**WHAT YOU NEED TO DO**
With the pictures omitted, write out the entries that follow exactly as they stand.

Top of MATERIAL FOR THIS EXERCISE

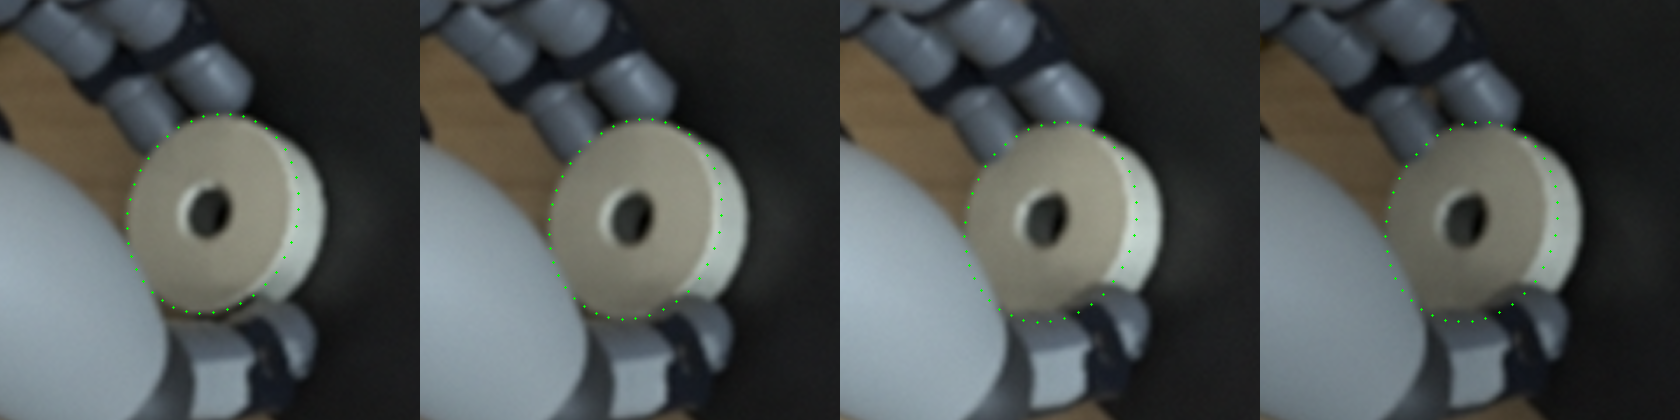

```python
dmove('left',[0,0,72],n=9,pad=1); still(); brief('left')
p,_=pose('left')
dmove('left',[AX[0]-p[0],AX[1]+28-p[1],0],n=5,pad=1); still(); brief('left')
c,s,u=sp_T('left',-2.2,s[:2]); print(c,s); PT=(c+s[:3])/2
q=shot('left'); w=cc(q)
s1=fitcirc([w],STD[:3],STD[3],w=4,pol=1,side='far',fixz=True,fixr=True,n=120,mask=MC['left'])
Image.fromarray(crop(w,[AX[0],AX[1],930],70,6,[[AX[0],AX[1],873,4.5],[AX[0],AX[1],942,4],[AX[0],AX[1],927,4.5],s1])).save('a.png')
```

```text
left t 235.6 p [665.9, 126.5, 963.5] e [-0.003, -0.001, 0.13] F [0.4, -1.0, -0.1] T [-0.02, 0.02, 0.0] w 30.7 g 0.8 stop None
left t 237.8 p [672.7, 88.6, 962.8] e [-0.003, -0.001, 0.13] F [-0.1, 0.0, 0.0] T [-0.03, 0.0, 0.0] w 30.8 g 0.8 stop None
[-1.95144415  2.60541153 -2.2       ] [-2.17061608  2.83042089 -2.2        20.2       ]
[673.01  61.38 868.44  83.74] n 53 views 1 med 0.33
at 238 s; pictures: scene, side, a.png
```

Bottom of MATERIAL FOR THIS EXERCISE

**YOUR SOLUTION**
```python
dmove('left',[0,0,72],n=9,pad=1); still(); brief('left')
p,_=pose('left')
dmove('left',[AX[0]-p[0],AX[1]+28-p[1],0],n=5,pad=1); still(); brief('left')
c,s,u=sp_T('left',-2.2,s[:2]); print(c,s); PT=(c+s[:3])/2
q=shot('left'); w=cc(q)
s1=fitcirc([w],STD[:3],STD[3],w=4,pol=1,side='far',fixz=True,fixr=True,n=120,mask=MC['left'])
Image.fromarray(crop(w,[AX[0],AX[1],930],70,6,[[AX[0],AX[1],873,4.5],[AX[0],AX[1],942,4],[AX[0],AX[1],927,4.5],s1])).save('a.png')
```

```text
left t 235.6 p [665.9, 126.5, 963.5] e [-0.003, -0.001, 0.13] F [0.4, -1.0, -0.1] T [-0.02, 0.02, 0.0] w 30.7 g 0.8 stop None
left t 237.8 p [672.7, 88.6, 962.8] e [-0.003, -0.001, 0.13] F [-0.1, 0.0, 0.0] T [-0.03, 0.0, 0.0] w 30.8 g 0.8 stop None
[-1.95144415  2.60541153 -2.2       ] [-2.17061608  2.83042089 -2.2        20.2       ]
[673.01  61.38 868.44  83.74] n 53 views 1 med 0.33
at 238 s; pictures: scene, side, a.png
```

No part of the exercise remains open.